Monday, December 31, 2012

Lessons Learned

2012 has been a big year. Undoubtedly a lot of things have happened in the world and to every one of us. Personally, I have survived most of intern year, my first ever bank loan, a relationship breakup, and the Apocalypse.

I now know what an intern does. An intern does everything. Writes all the notes on ward rounds, examines the patients, requests pathology and imaging, takes the bloods, places cannulae, chases up on results, placates the senior doctors, looks after the medical students, arranges family meetings, attends family meetings, writes medication charts, writes discharge summaries, arranges patient transfers, makes referrals, answers phones, and sometimes makes coffee runs.

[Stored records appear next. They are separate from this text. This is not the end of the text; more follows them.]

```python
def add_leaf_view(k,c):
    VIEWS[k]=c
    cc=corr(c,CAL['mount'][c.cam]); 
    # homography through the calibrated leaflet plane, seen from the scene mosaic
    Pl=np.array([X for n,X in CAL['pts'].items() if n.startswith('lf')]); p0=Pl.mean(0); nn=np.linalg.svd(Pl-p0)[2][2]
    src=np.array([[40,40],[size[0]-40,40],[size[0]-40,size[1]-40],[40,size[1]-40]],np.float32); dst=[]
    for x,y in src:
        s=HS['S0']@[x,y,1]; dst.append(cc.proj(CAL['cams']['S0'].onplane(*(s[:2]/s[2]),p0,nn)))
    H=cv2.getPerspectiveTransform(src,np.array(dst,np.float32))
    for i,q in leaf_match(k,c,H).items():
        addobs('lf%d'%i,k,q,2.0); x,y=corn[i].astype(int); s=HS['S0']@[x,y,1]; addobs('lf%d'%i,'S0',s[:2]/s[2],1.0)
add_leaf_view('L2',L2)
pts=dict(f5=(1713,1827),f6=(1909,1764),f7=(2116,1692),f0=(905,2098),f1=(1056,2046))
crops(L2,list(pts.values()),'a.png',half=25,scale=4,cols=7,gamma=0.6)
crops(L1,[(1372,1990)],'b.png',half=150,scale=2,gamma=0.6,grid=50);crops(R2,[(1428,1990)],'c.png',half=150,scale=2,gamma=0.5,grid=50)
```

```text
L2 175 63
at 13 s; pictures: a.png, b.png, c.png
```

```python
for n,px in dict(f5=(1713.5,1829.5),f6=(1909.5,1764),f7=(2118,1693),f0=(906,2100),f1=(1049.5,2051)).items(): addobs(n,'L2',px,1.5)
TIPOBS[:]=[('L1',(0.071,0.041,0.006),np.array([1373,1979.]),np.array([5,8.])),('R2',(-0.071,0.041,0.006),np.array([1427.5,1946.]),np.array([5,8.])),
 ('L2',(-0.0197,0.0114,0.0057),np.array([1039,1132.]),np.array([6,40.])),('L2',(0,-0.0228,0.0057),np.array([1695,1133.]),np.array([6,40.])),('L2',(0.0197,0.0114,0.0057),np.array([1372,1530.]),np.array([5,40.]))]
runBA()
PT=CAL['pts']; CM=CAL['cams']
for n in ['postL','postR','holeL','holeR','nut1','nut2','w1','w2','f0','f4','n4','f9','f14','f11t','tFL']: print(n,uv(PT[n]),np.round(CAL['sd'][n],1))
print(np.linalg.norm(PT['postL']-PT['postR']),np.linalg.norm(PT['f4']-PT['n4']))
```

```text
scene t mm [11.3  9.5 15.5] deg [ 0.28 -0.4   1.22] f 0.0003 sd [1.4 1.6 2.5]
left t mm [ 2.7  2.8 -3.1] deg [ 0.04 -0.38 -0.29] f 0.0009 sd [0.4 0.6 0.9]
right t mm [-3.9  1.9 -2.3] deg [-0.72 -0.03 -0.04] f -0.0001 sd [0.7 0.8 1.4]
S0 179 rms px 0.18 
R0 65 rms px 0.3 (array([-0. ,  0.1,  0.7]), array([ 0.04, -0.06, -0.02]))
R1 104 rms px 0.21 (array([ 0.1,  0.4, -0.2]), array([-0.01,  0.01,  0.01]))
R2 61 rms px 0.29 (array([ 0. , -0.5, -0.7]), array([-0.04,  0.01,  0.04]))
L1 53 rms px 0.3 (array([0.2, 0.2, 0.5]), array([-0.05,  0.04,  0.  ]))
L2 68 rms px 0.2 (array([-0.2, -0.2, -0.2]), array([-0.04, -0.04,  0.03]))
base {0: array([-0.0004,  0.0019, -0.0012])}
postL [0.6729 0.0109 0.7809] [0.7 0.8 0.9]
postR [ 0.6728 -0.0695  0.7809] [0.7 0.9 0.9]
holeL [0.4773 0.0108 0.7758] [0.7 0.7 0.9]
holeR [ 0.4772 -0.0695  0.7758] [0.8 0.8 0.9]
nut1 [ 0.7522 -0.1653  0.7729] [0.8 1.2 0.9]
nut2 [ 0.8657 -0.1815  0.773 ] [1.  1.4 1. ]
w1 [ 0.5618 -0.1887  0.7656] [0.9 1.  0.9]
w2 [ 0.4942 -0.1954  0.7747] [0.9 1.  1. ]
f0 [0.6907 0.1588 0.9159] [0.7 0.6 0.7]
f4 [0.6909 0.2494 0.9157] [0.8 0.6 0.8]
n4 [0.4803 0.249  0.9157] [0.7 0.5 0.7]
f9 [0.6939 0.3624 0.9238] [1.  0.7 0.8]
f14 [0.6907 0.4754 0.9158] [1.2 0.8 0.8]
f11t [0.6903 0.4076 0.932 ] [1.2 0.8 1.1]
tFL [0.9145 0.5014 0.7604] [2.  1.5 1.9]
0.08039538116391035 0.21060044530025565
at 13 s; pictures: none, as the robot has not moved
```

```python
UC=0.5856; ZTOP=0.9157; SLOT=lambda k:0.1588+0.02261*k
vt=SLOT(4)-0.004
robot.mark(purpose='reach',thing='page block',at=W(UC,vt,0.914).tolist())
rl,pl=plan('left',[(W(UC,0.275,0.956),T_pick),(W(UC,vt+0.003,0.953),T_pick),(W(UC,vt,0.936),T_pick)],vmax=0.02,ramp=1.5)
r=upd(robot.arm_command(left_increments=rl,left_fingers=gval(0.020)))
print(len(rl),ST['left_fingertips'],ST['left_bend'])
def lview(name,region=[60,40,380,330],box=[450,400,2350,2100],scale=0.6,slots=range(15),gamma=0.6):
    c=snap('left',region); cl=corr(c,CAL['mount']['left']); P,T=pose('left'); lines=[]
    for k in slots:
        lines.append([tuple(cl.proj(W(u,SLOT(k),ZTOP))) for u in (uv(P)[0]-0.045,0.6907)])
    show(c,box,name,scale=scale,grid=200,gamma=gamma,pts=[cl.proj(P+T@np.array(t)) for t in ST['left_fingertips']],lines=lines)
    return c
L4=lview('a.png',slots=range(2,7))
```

I have learnt not to panic when nurses approach with a question.

I have learnt the importance of filling out a time-sheet.

I have learned that doctors can get loans very easily.
"So, is it Miss, Mrs, Ms ... ?"
"... Doctor"
"I'll put that right through"

I have learnt how much fun it is to own a sports car.

 
I have learnt that sometimes you need to stop investing in bad relationships.

And the world does not necessarily end when you run out of calendars.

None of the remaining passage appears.